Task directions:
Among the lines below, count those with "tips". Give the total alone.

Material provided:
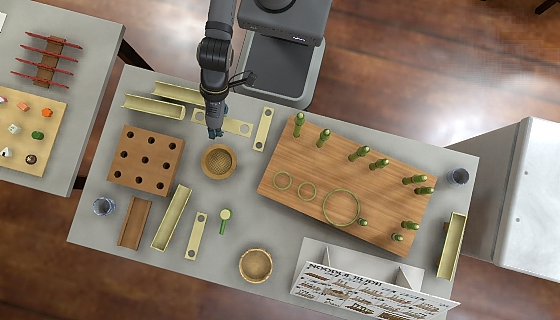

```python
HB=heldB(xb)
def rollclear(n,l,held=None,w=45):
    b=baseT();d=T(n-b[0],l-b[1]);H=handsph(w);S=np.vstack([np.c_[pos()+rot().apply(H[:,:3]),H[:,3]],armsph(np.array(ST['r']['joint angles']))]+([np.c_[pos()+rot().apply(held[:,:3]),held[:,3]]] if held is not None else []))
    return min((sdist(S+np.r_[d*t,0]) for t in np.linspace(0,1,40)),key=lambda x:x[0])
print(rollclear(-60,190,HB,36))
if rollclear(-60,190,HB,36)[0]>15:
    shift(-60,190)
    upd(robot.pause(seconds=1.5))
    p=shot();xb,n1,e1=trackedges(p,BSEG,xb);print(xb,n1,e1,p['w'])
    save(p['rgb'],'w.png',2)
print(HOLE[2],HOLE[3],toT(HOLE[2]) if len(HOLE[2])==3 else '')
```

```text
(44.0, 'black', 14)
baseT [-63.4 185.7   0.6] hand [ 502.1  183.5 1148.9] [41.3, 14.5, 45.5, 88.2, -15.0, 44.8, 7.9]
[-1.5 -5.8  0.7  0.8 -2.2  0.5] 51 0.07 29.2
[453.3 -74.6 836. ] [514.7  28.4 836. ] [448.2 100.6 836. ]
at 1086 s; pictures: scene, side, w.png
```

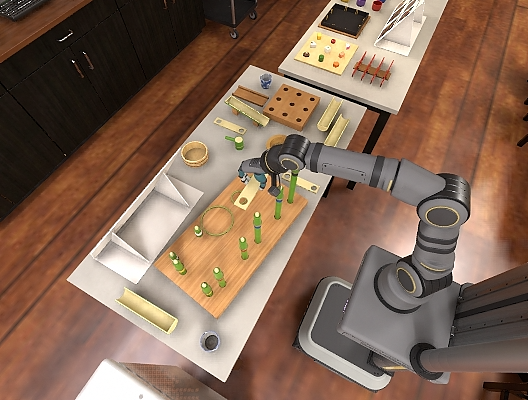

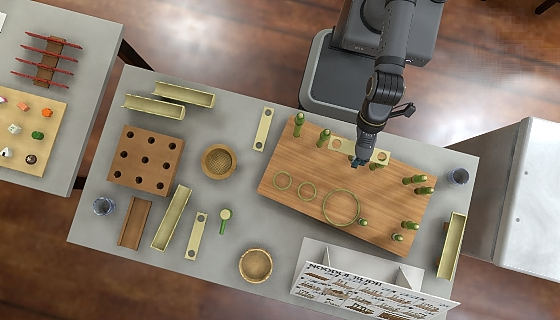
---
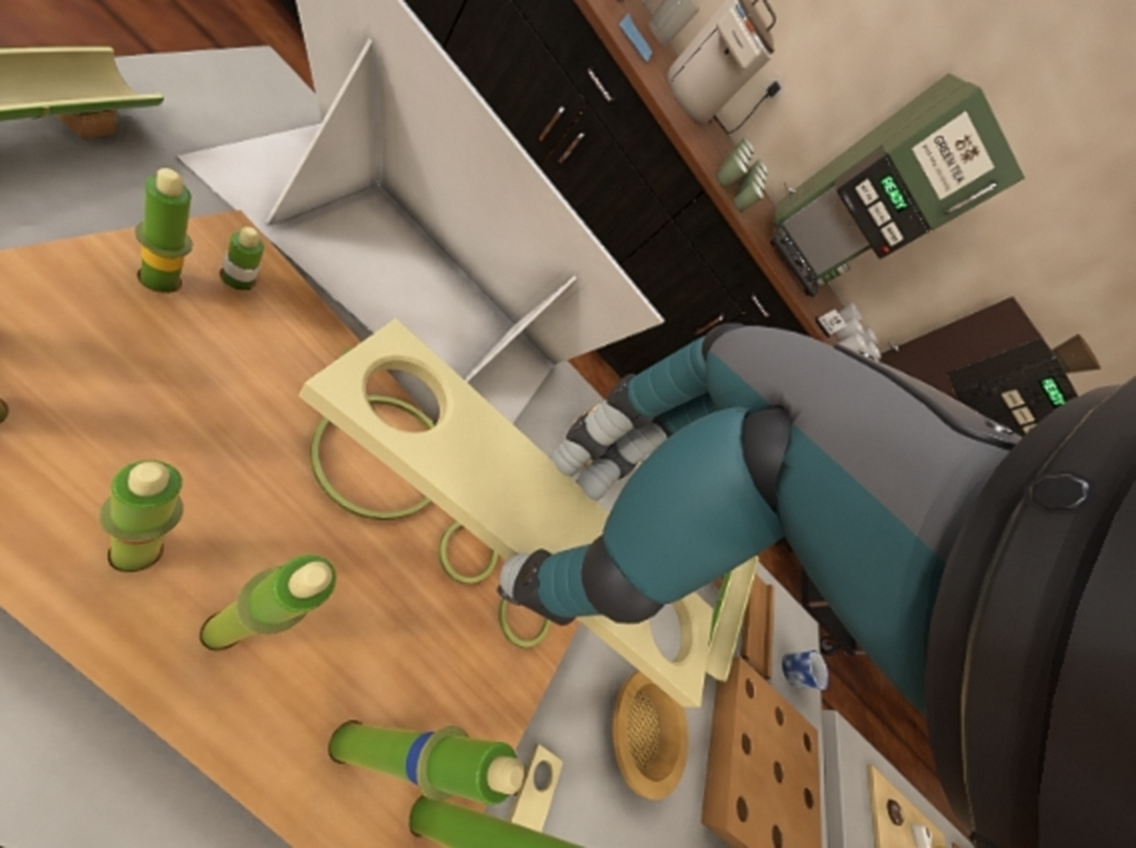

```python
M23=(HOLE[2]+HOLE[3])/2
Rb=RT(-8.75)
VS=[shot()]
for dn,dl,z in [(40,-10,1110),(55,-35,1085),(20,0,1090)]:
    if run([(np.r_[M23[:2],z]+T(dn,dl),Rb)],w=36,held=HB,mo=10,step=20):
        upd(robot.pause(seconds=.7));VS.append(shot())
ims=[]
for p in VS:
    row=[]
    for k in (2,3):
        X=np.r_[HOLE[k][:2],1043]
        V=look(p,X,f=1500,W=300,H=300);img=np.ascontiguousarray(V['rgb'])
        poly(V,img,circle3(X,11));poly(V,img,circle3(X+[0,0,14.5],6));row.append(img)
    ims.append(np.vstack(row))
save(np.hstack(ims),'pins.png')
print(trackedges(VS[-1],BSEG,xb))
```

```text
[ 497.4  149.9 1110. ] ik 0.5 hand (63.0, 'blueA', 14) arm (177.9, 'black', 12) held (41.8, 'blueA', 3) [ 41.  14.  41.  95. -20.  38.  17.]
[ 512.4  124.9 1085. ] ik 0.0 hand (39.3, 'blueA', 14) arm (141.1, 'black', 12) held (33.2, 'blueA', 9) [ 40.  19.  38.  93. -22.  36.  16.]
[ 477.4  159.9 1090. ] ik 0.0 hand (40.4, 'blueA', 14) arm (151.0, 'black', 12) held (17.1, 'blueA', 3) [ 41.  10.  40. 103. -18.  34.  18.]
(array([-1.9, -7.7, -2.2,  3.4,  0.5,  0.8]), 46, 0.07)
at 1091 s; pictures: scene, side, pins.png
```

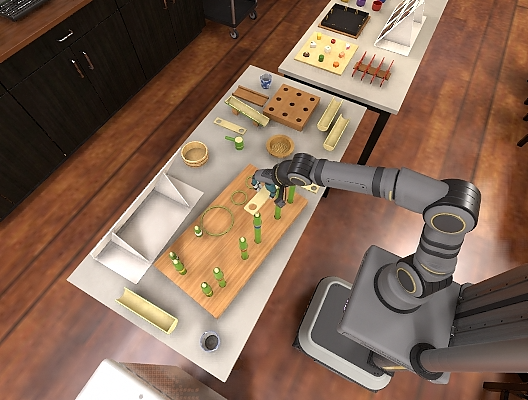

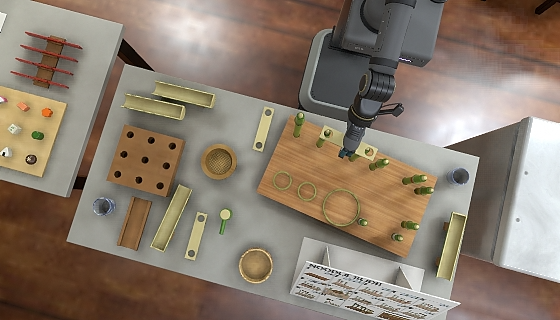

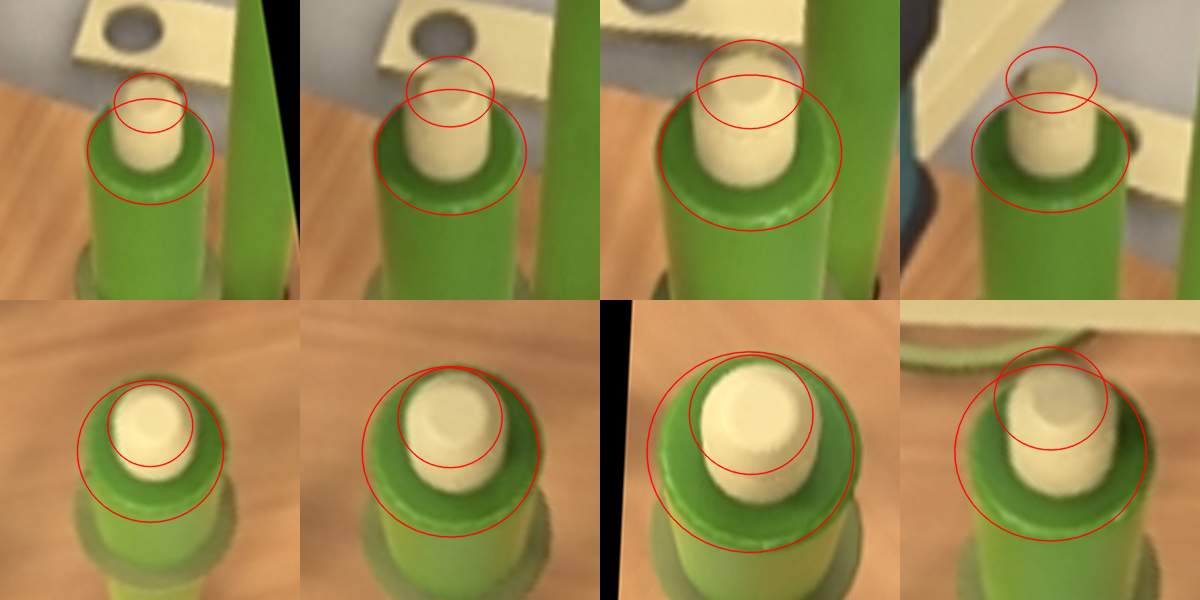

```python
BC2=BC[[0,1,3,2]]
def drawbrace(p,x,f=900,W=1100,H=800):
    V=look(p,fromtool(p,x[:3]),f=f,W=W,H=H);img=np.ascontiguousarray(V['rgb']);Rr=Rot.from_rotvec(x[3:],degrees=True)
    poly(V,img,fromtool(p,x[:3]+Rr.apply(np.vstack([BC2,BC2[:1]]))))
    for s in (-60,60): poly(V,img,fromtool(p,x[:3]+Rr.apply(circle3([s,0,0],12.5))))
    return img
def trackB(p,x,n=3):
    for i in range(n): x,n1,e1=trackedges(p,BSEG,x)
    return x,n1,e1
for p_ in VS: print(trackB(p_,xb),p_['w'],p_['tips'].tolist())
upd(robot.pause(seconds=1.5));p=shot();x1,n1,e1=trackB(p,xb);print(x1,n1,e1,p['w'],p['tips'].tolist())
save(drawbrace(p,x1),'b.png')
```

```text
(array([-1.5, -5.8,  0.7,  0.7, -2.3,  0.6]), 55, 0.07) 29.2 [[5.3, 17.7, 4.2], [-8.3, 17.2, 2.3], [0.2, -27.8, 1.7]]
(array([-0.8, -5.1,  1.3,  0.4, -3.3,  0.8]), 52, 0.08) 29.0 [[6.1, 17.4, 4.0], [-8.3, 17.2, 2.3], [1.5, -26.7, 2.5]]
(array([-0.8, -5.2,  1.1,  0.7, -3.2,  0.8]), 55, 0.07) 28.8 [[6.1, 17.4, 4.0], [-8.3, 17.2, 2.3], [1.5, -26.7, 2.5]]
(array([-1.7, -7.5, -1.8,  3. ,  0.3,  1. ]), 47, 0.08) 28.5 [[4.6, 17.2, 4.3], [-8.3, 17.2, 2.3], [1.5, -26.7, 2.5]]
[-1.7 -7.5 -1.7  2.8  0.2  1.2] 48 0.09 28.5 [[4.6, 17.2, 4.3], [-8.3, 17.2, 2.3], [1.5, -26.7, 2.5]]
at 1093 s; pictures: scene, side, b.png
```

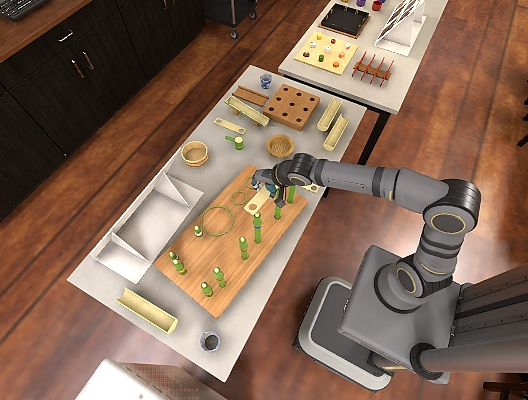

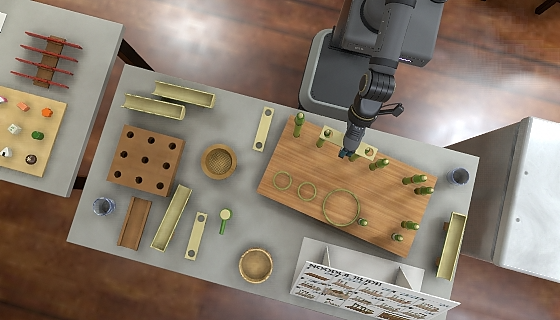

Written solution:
2